Position $x$ itself, zeroth derivative

The most prominent force $F$ associated with the position of a particle relates through Hooke's law to the rigid stiffness $k_{r}$ of a spring:

F=-k_{r}x.

This is a force opposing the increase in displacement.

Speed $v$ , magnitude of the first derivative

A particle moving in a viscous fluid environment experiences a drag force $F_{D}$ , which, depending on the Reynolds number and its area, ranges from being proportional to $v$ up to being proportional to $v^{2}$ according to the drag equation:

F_{D}={\tfrac {1}{2}}\rho v^{2}C_{D}A,

where

\rho

is the density of the fluid,

v

is the speed of the object relative to the fluid,

A

is the cross-sectional area,

C_{D}

is the drag coefficient – a dimensionless number.

The drag coefficient depends on the scalable shape of the object and on the Reynolds number, which itself depends on the speed.

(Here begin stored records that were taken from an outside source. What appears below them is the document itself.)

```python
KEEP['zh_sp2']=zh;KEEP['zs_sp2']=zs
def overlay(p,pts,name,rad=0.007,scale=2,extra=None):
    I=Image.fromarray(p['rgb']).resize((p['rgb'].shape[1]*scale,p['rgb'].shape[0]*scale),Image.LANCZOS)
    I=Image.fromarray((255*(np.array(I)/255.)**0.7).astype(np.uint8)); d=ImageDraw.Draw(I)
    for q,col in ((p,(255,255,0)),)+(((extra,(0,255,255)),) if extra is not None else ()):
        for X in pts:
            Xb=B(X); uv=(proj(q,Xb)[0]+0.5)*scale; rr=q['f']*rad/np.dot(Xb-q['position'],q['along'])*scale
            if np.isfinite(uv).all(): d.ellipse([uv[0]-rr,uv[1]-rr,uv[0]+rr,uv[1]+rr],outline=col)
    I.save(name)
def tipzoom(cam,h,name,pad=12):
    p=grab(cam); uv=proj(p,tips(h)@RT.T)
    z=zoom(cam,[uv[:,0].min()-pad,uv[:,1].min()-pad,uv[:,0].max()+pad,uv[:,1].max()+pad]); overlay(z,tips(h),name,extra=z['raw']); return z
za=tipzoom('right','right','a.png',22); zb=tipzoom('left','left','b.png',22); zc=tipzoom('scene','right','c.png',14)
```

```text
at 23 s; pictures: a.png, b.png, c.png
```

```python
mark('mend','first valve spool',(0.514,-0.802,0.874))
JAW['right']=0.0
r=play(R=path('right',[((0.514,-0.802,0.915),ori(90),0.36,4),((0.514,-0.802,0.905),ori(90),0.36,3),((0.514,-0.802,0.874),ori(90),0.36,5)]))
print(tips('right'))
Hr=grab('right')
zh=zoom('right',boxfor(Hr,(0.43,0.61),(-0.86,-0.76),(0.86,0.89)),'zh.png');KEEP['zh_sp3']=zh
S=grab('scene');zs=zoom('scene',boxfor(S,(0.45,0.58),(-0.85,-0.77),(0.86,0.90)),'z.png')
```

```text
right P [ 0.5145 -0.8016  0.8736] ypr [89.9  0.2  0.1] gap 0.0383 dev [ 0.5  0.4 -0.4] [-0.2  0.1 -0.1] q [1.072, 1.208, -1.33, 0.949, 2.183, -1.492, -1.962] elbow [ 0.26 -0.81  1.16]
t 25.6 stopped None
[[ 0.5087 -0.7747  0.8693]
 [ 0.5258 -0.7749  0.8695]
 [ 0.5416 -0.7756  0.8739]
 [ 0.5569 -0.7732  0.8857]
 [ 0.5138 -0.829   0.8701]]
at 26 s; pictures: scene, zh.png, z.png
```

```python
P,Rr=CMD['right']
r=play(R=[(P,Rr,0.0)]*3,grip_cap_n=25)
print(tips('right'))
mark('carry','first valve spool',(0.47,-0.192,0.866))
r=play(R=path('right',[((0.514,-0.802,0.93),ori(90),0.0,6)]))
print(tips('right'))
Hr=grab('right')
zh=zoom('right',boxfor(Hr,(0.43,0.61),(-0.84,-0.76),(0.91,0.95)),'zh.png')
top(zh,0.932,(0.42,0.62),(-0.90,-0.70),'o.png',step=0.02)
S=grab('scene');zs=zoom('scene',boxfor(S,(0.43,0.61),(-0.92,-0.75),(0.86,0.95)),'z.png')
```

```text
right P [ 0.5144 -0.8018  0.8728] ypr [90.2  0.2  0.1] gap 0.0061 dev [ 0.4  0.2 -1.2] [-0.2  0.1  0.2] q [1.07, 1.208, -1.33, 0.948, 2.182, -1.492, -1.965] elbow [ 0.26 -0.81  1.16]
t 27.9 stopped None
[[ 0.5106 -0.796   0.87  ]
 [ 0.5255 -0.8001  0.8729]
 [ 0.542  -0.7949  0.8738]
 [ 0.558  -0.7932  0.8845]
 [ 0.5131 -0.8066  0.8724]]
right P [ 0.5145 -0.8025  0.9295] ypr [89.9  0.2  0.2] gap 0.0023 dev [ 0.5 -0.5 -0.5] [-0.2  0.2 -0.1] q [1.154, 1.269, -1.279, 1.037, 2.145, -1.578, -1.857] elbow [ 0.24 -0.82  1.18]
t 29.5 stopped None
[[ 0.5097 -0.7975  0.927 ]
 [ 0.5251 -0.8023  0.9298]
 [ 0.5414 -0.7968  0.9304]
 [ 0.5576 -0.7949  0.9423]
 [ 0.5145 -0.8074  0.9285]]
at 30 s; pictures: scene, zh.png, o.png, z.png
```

Acceleration a, magnitude of the second derivative

The acceleration $a$ is according to Newton's second law

F=m\cdot a

bound to a force $F$ by the proportionality given by the mass $m$ .

Higher derivatives

In classical mechanics of rigid bodies there are no forces associated with the higher derivatives of the path, nevertheless not only the physiological effects of jerk, but also oscillations and deformation propagation along and in non-ideally rigid bodies, require various techniques for controlling motion to avoid the resulting destructive forces. It is often reported that NASA in designing the Hubble Telescope not only limited the jerk in their requirement specification, but also the next higher derivative, the jounce.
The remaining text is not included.